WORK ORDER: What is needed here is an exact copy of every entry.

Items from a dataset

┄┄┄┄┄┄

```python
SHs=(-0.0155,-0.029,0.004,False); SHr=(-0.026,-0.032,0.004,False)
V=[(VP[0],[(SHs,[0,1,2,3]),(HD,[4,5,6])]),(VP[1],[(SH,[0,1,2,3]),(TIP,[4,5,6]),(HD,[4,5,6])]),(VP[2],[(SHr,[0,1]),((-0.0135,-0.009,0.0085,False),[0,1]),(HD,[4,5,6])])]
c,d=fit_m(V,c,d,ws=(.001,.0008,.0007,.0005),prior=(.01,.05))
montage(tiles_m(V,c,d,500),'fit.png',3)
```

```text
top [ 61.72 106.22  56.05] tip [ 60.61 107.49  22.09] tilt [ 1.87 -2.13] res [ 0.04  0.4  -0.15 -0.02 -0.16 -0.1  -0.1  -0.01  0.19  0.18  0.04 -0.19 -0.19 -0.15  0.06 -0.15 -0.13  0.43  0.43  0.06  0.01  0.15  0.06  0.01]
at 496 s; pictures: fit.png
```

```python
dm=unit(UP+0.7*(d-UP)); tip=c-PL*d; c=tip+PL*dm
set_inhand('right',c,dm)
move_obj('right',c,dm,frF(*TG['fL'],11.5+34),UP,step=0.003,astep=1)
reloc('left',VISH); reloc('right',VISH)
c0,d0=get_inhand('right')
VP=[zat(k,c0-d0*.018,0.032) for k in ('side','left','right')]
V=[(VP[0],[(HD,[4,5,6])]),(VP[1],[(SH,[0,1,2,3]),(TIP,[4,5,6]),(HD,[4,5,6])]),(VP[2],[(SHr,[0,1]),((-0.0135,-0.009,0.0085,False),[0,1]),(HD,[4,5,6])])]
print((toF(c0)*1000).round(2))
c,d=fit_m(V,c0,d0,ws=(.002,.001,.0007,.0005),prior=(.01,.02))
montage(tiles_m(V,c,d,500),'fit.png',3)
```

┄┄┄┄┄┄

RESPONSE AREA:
```python
SHs=(-0.0155,-0.029,0.004,False); SHr=(-0.026,-0.032,0.004,False)
V=[(VP[0],[(SHs,[0,1,2,3]),(HD,[4,5,6])]),(VP[1],[(SH,[0,1,2,3]),(TIP,[4,5,6]),(HD,[4,5,6])]),(VP[2],[(SHr,[0,1]),((-0.0135,-0.009,0.0085,False),[0,1]),(HD,[4,5,6])])]
c,d=fit_m(V,c,d,ws=(.001,.0008,.0007,.0005),prior=(.01,.05))
montage(tiles_m(V,c,d,500),'fit.png',3)
```

```text
top [ 61.72 106.22  56.05] tip [ 60.61 107.49  22.09] tilt [ 1.87 -2.13] res [ 0.04  0.4  -0.15 -0.02 -0.16 -0.1  -0.1  -0.01  0.19  0.18  0.04 -0.19 -0.19 -0.15  0.06 -0.15 -0.13  0.43  0.43  0.06  0.01  0.15  0.06  0.01]
at 496 s; pictures: fit.png
```

```python
dm=unit(UP+0.7*(d-UP)); tip=c-PL*d; c=tip+PL*dm
set_inhand('right',c,dm)
move_obj('right',c,dm,frF(*TG['fL'],11.5+34),UP,step=0.003,astep=1)
reloc('left',VISH); reloc('right',VISH)
c0,d0=get_inhand('right')
VP=[zat(k,c0-d0*.018,0.032) for k in ('side','left','right')]
V=[(VP[0],[(HD,[4,5,6])]),(VP[1],[(SH,[0,1,2,3]),(TIP,[4,5,6]),(HD,[4,5,6])]),(VP[2],[(SHr,[0,1]),((-0.0135,-0.009,0.0085,False),[0,1]),(HD,[4,5,6])])]
print((toF(c0)*1000).round(2))
c,d=fit_m(V,c0,d0,ws=(.002,.001,.0007,.0005),prior=(.01,.02))
montage(tiles_m(V,c,d,500),'fit.png',3)
```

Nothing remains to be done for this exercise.